Christian Aid said it sees little in the UK Chancellor's Budget Speech, or the European Commission's new plan on tax transparency, to make a difference to the tax dodging which drains billions from developing countries every year. The Chancellor has announced a string of measures on tax avoidance and evasion but Christian Aid believes that to really close the net on big companies avoiding their fair share of tax, the UK should introduce a comprehensive Tax Dodging Bill.

"We are pleased to see politicians trying to tackle rampant tax dodging," said Joseph Stead, Christian Aid's Senior Economic Justice Adviser. "However, at all the points at which both UK and EU could have decided to help developing countries, they flunked it. In relation to tax dodging, the UK and EU appear to believe that we are not all in it together - developing countries are on their own."

On the Government's plans to introduce country-by-country reporting requirements for multinational companies, firms should have publicly to report the information. Failure to do this means few developing countries will benefit from the information being given to the UK's tax authority.

"Keeping this crucial information hidden from public eyes means that developing countries are never going to get the information they need to tackle tax dodging," warned Mr Stead. However, Christian Aid is hopeful that further UK Government plans, to introduce a new criminal offence of helping others to evade tax, could make a difference for people living in poverty in developing countries.

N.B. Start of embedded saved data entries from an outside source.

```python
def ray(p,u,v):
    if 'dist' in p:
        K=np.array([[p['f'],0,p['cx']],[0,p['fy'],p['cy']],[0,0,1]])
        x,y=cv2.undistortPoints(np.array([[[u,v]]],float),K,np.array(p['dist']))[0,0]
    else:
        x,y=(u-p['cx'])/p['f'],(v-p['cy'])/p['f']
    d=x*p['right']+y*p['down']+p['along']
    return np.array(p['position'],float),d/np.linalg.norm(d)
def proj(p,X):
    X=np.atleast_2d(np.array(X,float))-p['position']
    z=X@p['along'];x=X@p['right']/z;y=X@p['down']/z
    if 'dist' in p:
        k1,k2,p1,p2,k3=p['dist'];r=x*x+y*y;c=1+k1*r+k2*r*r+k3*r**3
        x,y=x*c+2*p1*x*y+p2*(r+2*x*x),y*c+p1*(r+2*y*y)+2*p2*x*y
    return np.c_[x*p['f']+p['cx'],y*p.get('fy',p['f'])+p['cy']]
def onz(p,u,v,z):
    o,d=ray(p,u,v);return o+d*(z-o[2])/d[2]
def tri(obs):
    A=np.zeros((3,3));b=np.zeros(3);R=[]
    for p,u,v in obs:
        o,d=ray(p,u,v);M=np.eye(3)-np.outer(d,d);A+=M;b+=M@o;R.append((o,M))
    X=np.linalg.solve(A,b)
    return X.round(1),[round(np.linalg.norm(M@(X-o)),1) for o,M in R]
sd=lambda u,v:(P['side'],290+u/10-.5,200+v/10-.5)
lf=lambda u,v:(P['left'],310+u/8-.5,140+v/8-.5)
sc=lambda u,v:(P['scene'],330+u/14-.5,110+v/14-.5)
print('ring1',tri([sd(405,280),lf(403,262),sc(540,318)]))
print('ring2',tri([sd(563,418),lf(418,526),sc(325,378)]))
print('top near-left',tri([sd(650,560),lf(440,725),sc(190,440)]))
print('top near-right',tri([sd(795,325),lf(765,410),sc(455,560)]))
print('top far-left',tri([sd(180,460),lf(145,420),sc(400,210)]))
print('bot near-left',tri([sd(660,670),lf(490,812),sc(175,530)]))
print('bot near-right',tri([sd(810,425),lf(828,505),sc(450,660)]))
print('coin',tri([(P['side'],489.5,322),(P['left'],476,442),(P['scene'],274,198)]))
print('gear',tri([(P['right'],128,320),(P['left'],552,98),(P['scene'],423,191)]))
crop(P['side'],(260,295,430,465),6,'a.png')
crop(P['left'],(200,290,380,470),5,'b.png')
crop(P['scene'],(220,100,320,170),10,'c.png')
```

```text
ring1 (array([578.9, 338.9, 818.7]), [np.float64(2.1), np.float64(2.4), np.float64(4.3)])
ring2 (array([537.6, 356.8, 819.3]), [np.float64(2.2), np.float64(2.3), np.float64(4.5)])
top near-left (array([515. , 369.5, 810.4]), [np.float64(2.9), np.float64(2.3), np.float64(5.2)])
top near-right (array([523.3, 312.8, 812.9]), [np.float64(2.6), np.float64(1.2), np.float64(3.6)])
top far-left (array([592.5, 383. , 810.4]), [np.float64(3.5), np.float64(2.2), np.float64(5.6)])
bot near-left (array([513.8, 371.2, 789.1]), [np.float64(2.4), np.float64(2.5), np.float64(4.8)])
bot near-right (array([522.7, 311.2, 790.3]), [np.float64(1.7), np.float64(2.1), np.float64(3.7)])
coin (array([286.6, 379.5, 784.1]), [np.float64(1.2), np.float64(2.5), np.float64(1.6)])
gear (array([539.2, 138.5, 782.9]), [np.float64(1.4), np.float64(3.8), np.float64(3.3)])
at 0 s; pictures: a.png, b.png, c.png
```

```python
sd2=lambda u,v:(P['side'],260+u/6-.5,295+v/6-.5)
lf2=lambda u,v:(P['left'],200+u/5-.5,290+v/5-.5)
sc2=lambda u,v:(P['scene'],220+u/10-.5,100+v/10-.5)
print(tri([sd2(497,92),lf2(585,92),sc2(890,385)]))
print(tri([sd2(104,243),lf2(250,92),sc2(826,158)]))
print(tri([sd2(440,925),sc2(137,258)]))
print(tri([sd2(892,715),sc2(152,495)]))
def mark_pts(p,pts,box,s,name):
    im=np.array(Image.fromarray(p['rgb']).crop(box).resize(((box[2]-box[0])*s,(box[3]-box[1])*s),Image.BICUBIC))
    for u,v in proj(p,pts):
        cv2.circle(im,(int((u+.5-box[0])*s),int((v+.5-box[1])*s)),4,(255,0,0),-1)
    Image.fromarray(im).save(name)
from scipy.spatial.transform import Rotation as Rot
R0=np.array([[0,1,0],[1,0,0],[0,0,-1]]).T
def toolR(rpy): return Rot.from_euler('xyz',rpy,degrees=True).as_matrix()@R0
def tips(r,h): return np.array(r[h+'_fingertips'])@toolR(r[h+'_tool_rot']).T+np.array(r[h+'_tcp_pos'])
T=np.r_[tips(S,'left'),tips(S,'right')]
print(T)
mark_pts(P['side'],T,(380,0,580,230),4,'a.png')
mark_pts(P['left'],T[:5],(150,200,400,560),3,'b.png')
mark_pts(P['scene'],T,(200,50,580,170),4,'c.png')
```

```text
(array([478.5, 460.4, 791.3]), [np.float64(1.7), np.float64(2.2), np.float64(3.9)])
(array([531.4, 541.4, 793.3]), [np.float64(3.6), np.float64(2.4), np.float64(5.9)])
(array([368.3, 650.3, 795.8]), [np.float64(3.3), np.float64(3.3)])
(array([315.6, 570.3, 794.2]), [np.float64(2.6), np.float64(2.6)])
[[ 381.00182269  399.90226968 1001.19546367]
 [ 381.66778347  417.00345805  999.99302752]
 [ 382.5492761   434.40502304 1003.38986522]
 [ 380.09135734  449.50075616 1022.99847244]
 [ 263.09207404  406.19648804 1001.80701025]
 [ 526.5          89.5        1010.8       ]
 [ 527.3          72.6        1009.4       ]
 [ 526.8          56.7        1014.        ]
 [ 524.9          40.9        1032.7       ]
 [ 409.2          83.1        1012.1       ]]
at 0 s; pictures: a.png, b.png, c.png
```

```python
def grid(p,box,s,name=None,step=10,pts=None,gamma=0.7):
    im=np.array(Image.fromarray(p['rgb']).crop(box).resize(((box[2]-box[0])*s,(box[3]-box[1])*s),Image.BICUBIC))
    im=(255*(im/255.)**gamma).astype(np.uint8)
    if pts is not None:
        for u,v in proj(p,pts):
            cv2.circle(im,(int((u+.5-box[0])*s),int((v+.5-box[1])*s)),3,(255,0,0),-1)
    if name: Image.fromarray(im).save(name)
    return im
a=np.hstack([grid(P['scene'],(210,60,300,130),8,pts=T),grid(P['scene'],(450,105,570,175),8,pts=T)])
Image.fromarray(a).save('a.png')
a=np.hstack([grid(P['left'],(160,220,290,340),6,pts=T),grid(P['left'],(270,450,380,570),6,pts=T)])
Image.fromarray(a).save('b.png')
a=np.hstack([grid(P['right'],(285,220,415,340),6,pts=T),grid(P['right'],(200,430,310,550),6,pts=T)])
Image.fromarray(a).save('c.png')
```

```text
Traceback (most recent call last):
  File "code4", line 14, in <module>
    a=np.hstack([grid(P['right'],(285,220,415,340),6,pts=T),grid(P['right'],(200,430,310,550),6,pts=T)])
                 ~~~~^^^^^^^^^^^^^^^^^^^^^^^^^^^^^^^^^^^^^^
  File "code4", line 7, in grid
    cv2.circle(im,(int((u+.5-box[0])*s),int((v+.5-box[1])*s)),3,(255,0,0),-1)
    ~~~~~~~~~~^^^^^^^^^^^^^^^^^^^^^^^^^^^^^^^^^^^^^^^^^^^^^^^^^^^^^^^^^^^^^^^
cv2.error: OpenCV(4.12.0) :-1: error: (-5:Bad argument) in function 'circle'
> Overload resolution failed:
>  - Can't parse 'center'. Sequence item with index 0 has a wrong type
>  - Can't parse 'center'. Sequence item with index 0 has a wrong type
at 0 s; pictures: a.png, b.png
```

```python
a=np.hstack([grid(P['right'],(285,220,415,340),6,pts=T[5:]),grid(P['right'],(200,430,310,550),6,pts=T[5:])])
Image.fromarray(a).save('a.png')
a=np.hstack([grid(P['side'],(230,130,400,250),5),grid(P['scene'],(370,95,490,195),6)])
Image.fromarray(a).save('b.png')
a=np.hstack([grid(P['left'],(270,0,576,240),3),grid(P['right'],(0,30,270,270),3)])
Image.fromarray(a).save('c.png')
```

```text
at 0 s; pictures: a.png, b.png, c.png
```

"We urge the Government to consider how to make such a new law work for the world's poorest people, who also suffer grave harm at the hands of tax evaders and their professional advisers," added Mr Stead.

"The new offence could easily be made to apply wherever in the world the crime happens, in the same way as the UK Bribery Act already does." Commenting on the European Commission's new plans for greater tax transparency in Europe, he added: "For the sake of developing countries and the trust of taxpayers all over Europe, the EU needs to improve its tax transparency. "Today's announcement is only tiptoeing in the right direction. With the President of the Commission narrowly avoiding censure for overseeing decades of dodgy tax deals, Europe needs to do a lot more in the coming year to show it is serious about tax transparency."